How much access should patients have to their medical record?

As more patient records go electronic, there is debate as to how much of it a patient should see.

This is a particularly sensitive topic, which I touched upon a few months ago, and brings out some contention between patients and their doctors.

Primary care physician Rob Lamberts’ practice is introducing a patient portal, and in this blog entry, he tries to delineate what patients should see, and what they need to request. In effect, he plans to give them easy access to 99 percent of their record.

There are some patient advocates who would like to complete, unrestricted access to their chart. But there is sensitive information, such as psychiatric issues, suspected abuse, or private conversations, along with the thought process behind a doctor’s medical decisions, that perhaps need to remain private.

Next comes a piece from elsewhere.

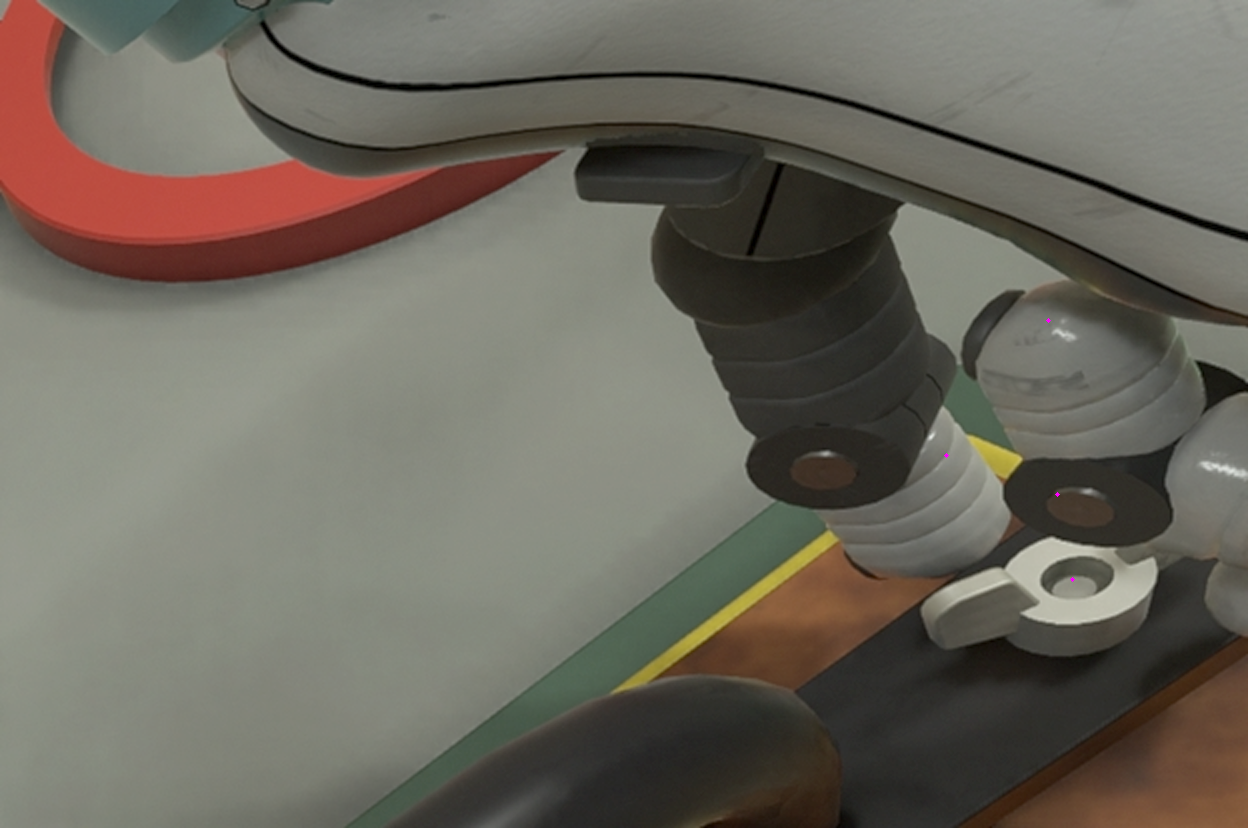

That right balance is like finding, in Dr. Rob’s words, the proverbial “sweet spot.” But there’s no doubt that the move towards more transparent records is inevitable, and in the future, the medical chart will be shared and collaborated with both patients and other providers.

Update:
Boston’s BI-Deaconess Hospital recently announced they are test-piloting a project where patients will have easy access to the assessment and plan section the medical chart. It’s going to be interesting to see what happens, as many doctors may be wary about the increased workload that the inevitable patient questions will bring.

And, with primary care doctors already pressed for time, is this possible consequence something the current health system can support?

Furthermore, physician Jay Parkinson also feels that the trend towards unrestricted chart access may ultimately lead to two sets of notes, one for the consumer, and another to satisfy billing requirements: “Unfortunately, most medical records exist to maximize reimbursement and are loaded with false information about a patient’s condition. And therein lies the dilemma. Do we give patients access to billing information? Or do we ask doctors to document twice? One aimed at the insurance companies and one aimed at consumers.”